Ce qu’il faut retenir :
- La version 440 de Bittensor réorganise la répartition des émissions entre les subnets du réseau.
- Les subnets situés sous un certain rang ne conservent que 1 % à 30 % de leur part antérieure.
- Le coût d’enregistrement d’un subnet, aujourd’hui autour de 1 300 TAO, devrait s’effondrer.
La spécification 440 de Bittensor a réécrit la façon dont les émissions circulent entre les subnets du réseau, mettant fin à l’époque où chaque emplacement inoccupé encaissait une part de chaque bloc sans fournir la moindre valeur. Les subnets sont les sous-réseaux spécialisés qui composent Bittensor, chacun dédié à une tâche d’intelligence artificielle donnée, et les émissions désignent les TAO distribués en continu à leurs participants.
Pourquoi Bittensor a changé son modèle d’émission ?
L’ancien système distribuait les émissions en proportion directe du prix moyen lissé de chaque subnet. Résultat : même les sous-réseaux les moins actifs percevaient un rendement passif garanti.
Trois effets pervers en découlaient. La queue de classement diluait la tête, ce qui empêchait le réseau de croître sans taxer ses meilleurs contributeurs. Ce rendement automatique maintenait ensuite le prix des emplacements à un niveau élevé, l’enregistrement d’un nouveau subnet coûtant aujourd’hui environ 1 300 TAO, précisément parce qu’un emplacement vide conservait de la valeur. Les équipes que le réseau cherchait le plus à attirer, les développeurs, se retrouvaient enfin les plus pénalisées par ce tarif.
Le mécanisme récompensait l’existence plutôt que la contribution, à rebours de ce que promet un réseau conçu autour de la preuve de travail utile.
Comment fonctionne la nouvelle barrière d’émission ?
Le nouveau dispositif introduit un seuil placé là où la demande réelle se concentre, au lieu de traiter tous les subnets de la même façon. Sur le réseau actuel, ce seuil se situe autour du rang 32.
Au-dessus de cette barre, les émissions restent pratiquement inchangées : les meilleurs subnets conservent ce qu’ils gagnent. En dessous, la chute est brutale. La queue profonde du classement ne garde que 1 % à 5 % de sa part antérieure, tandis que la partie intermédiaire conserve 15 % à 30 %.

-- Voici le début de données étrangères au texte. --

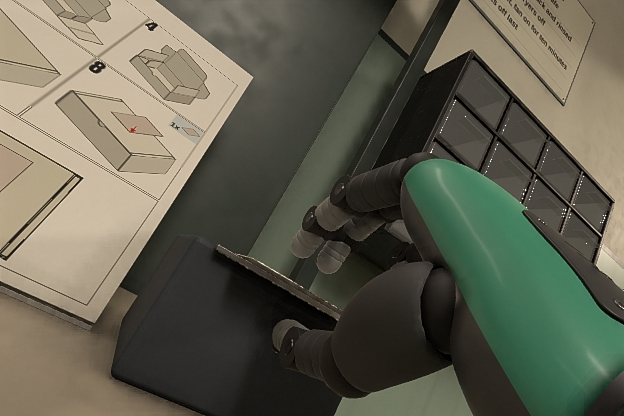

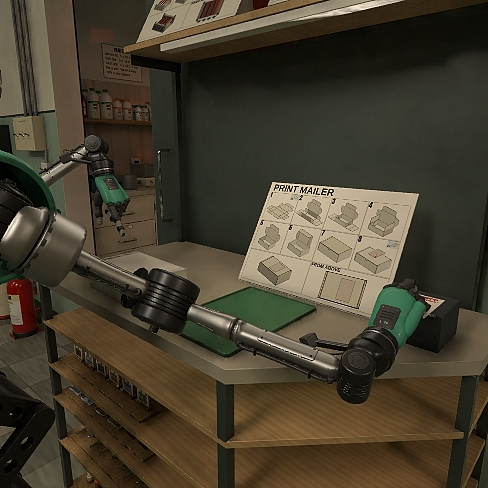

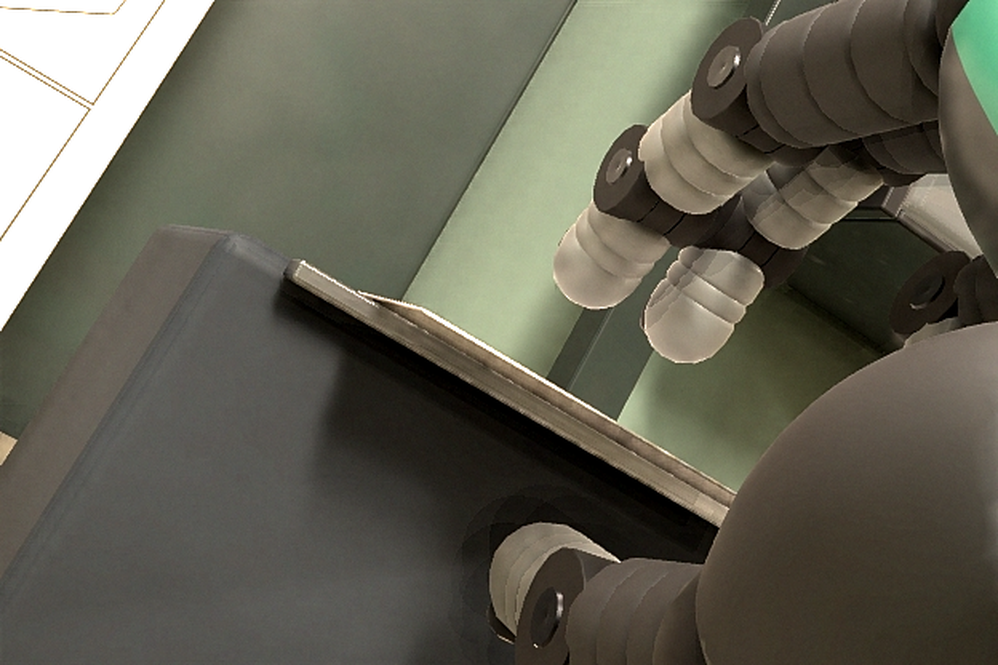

Aucun subnet n’est ramené à zéro pour autant. Chacun perçoit encore quelque chose, mais un filet plutôt qu’une part pleine. Le seuil lui-même n’est pas figé : il monte si la demande s’étend vers la queue du classement, il descend si elle se concentre sur quelques sous-réseaux.
Ce que cela change pour l’économie des subnets
La redistribution pèse lourd sur un réseau qui compte aujourd’hui 126 subnets. Acheter un emplacement ne signifie plus acheter un revenu : une équipe qui s’enregistre n’arrive plus avec une émission garantie, seulement avec une position de départ.
La conséquence la plus directe touche le prix d’entrée. Les 1 300 TAO demandés pour un enregistrement reposaient sur ce rendement passif. Une fois celui-ci supprimé, le coût devrait converger vers le simple montant des frais de transaction, ce qui ouvre la porte aux équipes jusqu’ici écartées.
Deuxième conséquence, le relèvement du plafond du nombre de subnets devient envisageable. Les emplacements situés sous la barre rapportent désormais si peu qu’en ajouter davantage ne dilue plus la tête du classement.
Troisième conséquence, la zone la plus rentable du réseau se déplace. La courbe de récompense la plus forte se trouve maintenant exactement au point où un subnet s’apprête à passer de la queue vers la tête, ce qui crée une incitation directe à progresser plutôt qu’à occuper une place.
Que doivent faire les opérateurs de nœuds ?
La marche à suivre reste simple. Il faut attendre que la version de spécification inscrite sur la chaîne atteigne 440, puis installer la version logicielle correspondante. Toute mise à jour anticipée expose à un décalage avec le reste du réseau.
Et maintenant ?
Trois indicateurs diront si la réforme produit ses effets. L’évolution du coût d’enregistrement d’abord, qui constitue le test le plus lisible du raisonnement, un prix qui reste élevé signalerait que le rendement passif subsiste. Le relèvement éventuel du plafond de subnets ensuite. Le comportement des équipes situées sous la barre enfin : construire un service que des gens utilisent, ou laisser leur emplacement s’éteindre dans le filet d’émission.